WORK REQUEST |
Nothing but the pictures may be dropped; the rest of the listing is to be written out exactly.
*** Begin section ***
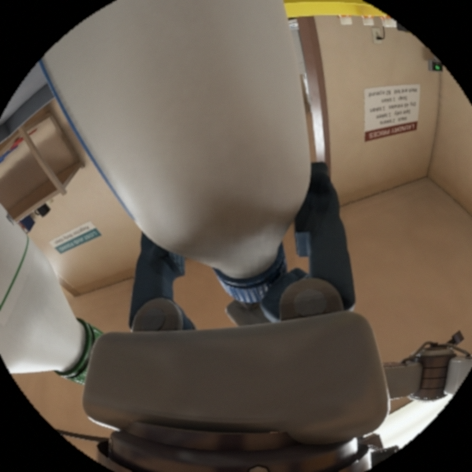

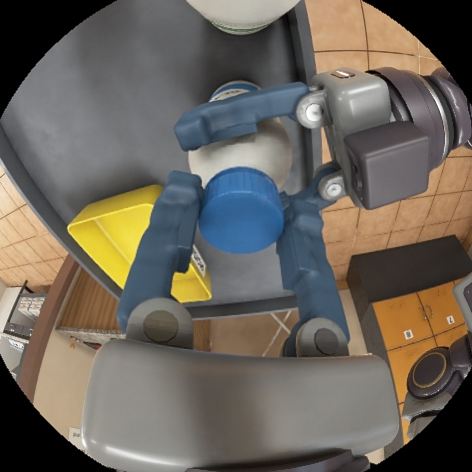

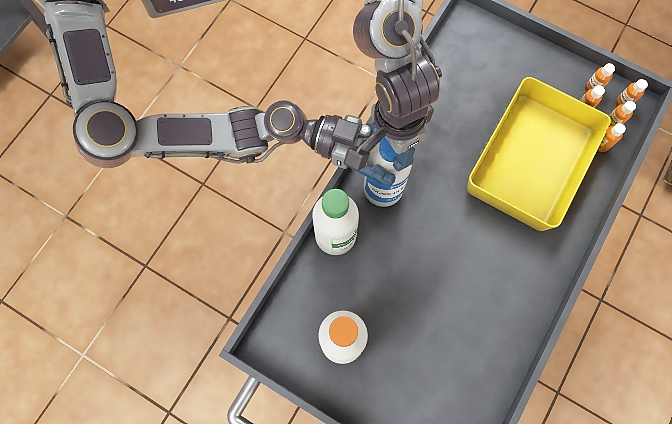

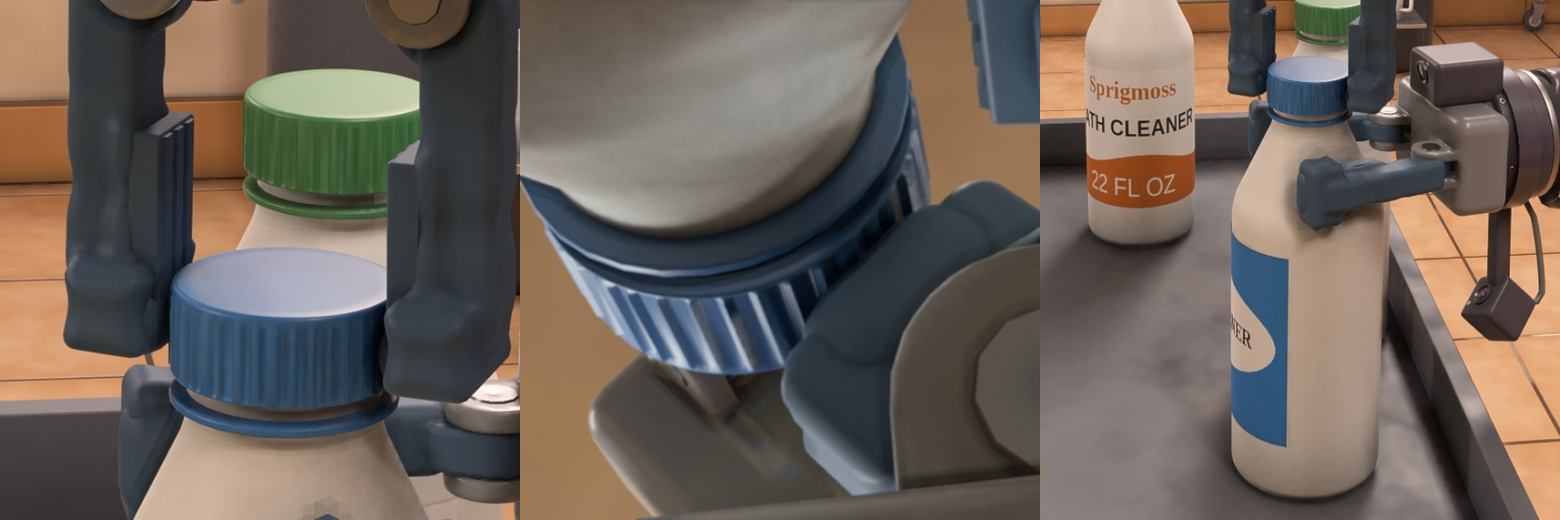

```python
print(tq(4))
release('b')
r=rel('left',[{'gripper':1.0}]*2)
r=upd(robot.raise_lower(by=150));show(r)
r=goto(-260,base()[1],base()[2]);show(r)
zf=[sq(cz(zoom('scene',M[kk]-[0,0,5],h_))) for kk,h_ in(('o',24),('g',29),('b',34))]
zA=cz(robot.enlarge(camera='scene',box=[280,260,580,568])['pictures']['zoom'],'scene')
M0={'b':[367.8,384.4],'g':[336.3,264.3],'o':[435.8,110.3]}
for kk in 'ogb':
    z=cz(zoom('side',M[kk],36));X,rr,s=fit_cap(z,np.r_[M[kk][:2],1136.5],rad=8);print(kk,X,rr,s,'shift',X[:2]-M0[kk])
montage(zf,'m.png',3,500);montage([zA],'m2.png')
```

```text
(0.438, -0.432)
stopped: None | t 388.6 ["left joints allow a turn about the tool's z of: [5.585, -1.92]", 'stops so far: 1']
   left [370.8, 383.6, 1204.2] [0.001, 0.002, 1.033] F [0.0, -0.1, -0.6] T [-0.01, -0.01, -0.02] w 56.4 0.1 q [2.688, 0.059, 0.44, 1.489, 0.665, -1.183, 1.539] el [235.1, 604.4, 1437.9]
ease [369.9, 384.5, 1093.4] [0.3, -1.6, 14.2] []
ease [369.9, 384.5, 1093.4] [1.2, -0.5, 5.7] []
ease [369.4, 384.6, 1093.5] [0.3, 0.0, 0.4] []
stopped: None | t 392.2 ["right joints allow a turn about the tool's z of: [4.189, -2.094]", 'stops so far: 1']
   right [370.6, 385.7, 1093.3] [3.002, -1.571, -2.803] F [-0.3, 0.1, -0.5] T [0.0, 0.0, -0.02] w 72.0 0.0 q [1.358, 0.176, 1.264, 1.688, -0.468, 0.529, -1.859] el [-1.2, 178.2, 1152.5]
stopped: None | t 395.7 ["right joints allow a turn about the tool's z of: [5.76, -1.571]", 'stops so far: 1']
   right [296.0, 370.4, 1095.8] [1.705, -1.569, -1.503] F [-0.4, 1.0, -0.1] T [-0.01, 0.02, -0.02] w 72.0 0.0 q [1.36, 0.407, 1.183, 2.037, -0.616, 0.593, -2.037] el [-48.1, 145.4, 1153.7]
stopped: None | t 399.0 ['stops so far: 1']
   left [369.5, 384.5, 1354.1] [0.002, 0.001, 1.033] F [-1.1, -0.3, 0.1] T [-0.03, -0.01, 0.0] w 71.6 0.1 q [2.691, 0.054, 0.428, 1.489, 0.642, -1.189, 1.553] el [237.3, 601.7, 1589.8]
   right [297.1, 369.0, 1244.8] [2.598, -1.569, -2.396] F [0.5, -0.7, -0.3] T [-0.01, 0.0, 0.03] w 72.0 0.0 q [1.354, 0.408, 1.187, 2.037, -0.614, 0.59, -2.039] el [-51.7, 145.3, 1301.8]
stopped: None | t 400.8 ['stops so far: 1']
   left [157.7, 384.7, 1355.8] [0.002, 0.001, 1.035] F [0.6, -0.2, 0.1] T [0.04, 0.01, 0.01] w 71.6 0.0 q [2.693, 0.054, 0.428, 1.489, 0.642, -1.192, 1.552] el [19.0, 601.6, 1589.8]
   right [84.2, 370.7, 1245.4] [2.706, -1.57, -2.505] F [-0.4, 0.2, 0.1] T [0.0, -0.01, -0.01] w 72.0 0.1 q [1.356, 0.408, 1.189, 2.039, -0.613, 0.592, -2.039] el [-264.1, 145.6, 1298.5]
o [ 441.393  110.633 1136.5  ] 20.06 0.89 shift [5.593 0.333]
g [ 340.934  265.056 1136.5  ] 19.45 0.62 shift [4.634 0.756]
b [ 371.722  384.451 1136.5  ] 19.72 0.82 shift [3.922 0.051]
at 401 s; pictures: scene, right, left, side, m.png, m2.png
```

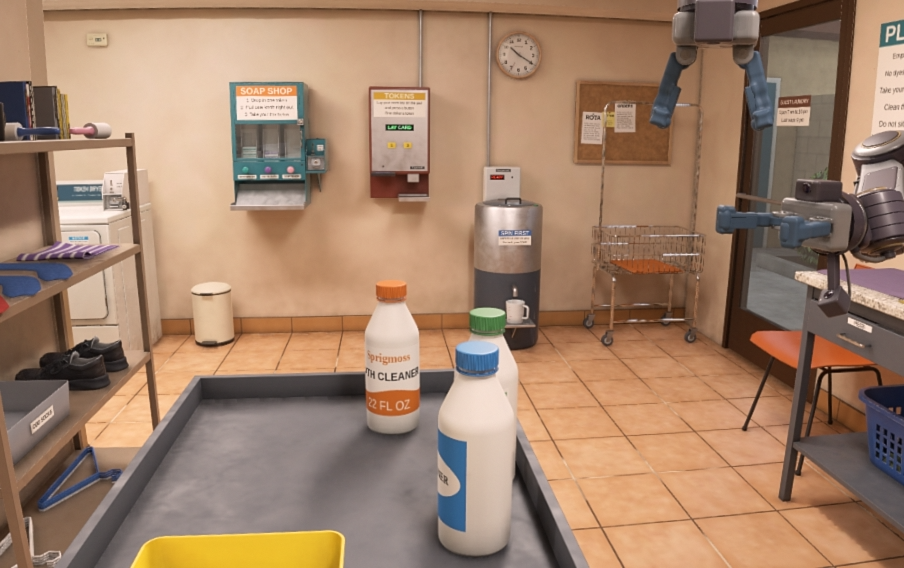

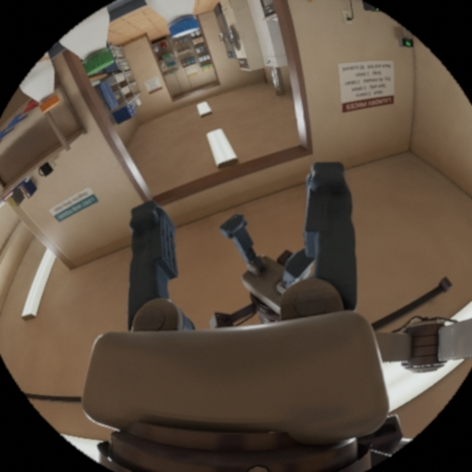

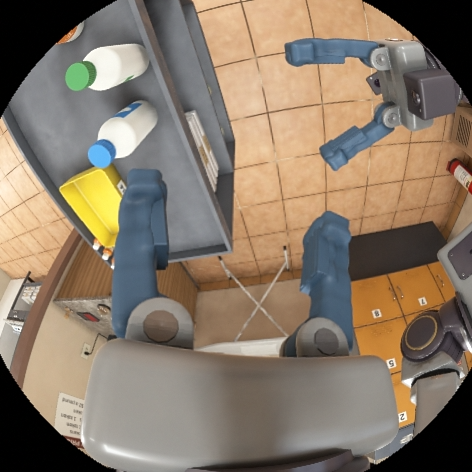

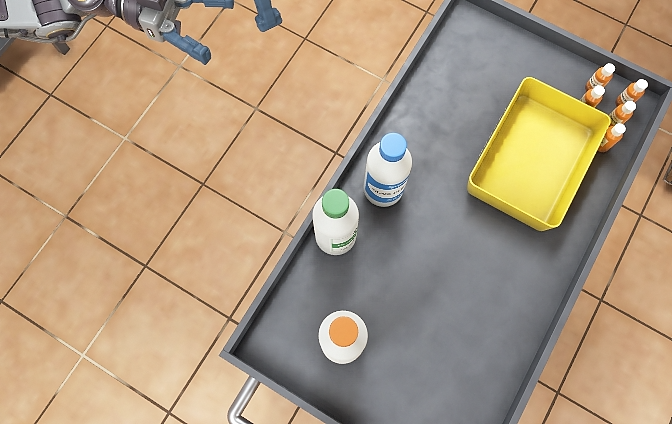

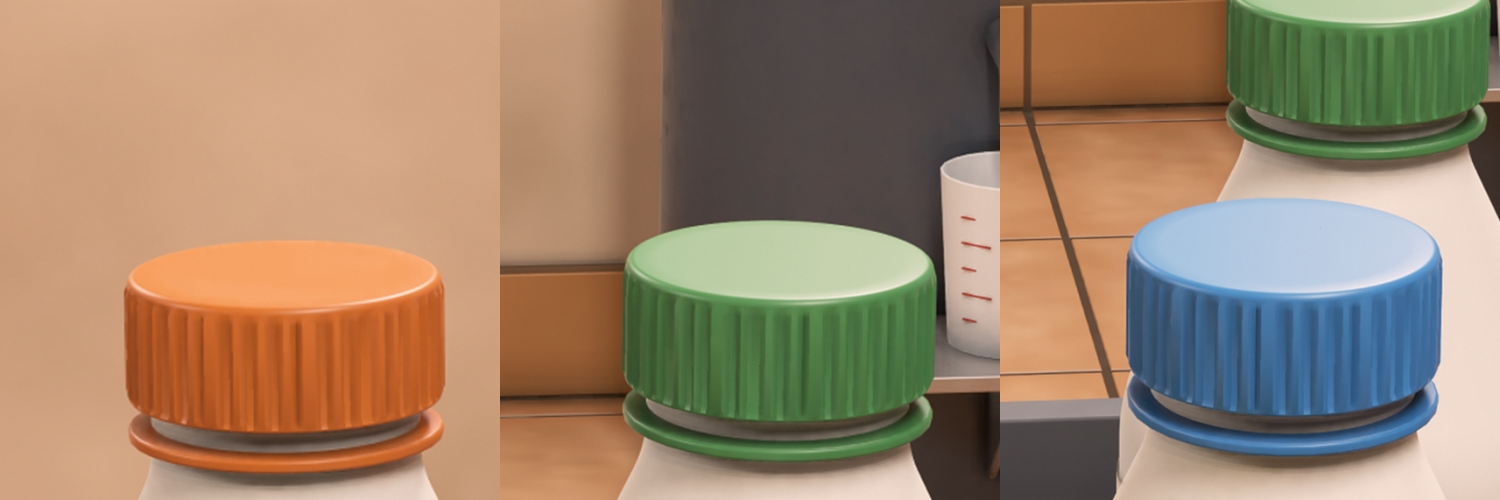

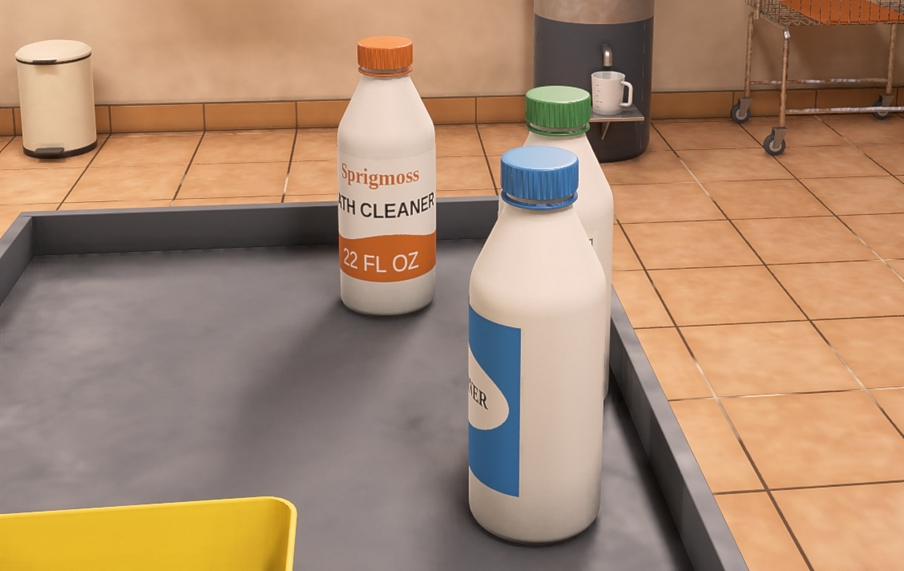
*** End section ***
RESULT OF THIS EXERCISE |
```python
print(tq(4))
release('b')
r=rel('left',[{'gripper':1.0}]*2)
r=upd(robot.raise_lower(by=150));show(r)
r=goto(-260,base()[1],base()[2]);show(r)
zf=[sq(cz(zoom('scene',M[kk]-[0,0,5],h_))) for kk,h_ in(('o',24),('g',29),('b',34))]
zA=cz(robot.enlarge(camera='scene',box=[280,260,580,568])['pictures']['zoom'],'scene')
M0={'b':[367.8,384.4],'g':[336.3,264.3],'o':[435.8,110.3]}
for kk in 'ogb':
    z=cz(zoom('side',M[kk],36));X,rr,s=fit_cap(z,np.r_[M[kk][:2],1136.5],rad=8);print(kk,X,rr,s,'shift',X[:2]-M0[kk])
montage(zf,'m.png',3,500);montage([zA],'m2.png')
```

```text
(0.438, -0.432)
stopped: None | t 388.6 ["left joints allow a turn about the tool's z of: [5.585, -1.92]", 'stops so far: 1']
   left [370.8, 383.6, 1204.2] [0.001, 0.002, 1.033] F [0.0, -0.1, -0.6] T [-0.01, -0.01, -0.02] w 56.4 0.1 q [2.688, 0.059, 0.44, 1.489, 0.665, -1.183, 1.539] el [235.1, 604.4, 1437.9]
ease [369.9, 384.5, 1093.4] [0.3, -1.6, 14.2] []
ease [369.9, 384.5, 1093.4] [1.2, -0.5, 5.7] []
ease [369.4, 384.6, 1093.5] [0.3, 0.0, 0.4] []
stopped: None | t 392.2 ["right joints allow a turn about the tool's z of: [4.189, -2.094]", 'stops so far: 1']
   right [370.6, 385.7, 1093.3] [3.002, -1.571, -2.803] F [-0.3, 0.1, -0.5] T [0.0, 0.0, -0.02] w 72.0 0.0 q [1.358, 0.176, 1.264, 1.688, -0.468, 0.529, -1.859] el [-1.2, 178.2, 1152.5]
stopped: None | t 395.7 ["right joints allow a turn about the tool's z of: [5.76, -1.571]", 'stops so far: 1']
   right [296.0, 370.4, 1095.8] [1.705, -1.569, -1.503] F [-0.4, 1.0, -0.1] T [-0.01, 0.02, -0.02] w 72.0 0.0 q [1.36, 0.407, 1.183, 2.037, -0.616, 0.593, -2.037] el [-48.1, 145.4, 1153.7]
stopped: None | t 399.0 ['stops so far: 1']
   left [369.5, 384.5, 1354.1] [0.002, 0.001, 1.033] F [-1.1, -0.3, 0.1] T [-0.03, -0.01, 0.0] w 71.6 0.1 q [2.691, 0.054, 0.428, 1.489, 0.642, -1.189, 1.553] el [237.3, 601.7, 1589.8]
   right [297.1, 369.0, 1244.8] [2.598, -1.569, -2.396] F [0.5, -0.7, -0.3] T [-0.01, 0.0, 0.03] w 72.0 0.0 q [1.354, 0.408, 1.187, 2.037, -0.614, 0.59, -2.039] el [-51.7, 145.3, 1301.8]
stopped: None | t 400.8 ['stops so far: 1']
   left [157.7, 384.7, 1355.8] [0.002, 0.001, 1.035] F [0.6, -0.2, 0.1] T [0.04, 0.01, 0.01] w 71.6 0.0 q [2.693, 0.054, 0.428, 1.489, 0.642, -1.192, 1.552] el [19.0, 601.6, 1589.8]
   right [84.2, 370.7, 1245.4] [2.706, -1.57, -2.505] F [-0.4, 0.2, 0.1] T [0.0, -0.01, -0.01] w 72.0 0.1 q [1.356, 0.408, 1.189, 2.039, -0.613, 0.592, -2.039] el [-264.1, 145.6, 1298.5]
o [ 441.393  110.633 1136.5  ] 20.06 0.89 shift [5.593 0.333]
g [ 340.934  265.056 1136.5  ] 19.45 0.62 shift [4.634 0.756]
b [ 371.722  384.451 1136.5  ] 19.72 0.82 shift [3.922 0.051]
at 401 s; pictures: scene, right, left, side, m.png, m2.png
```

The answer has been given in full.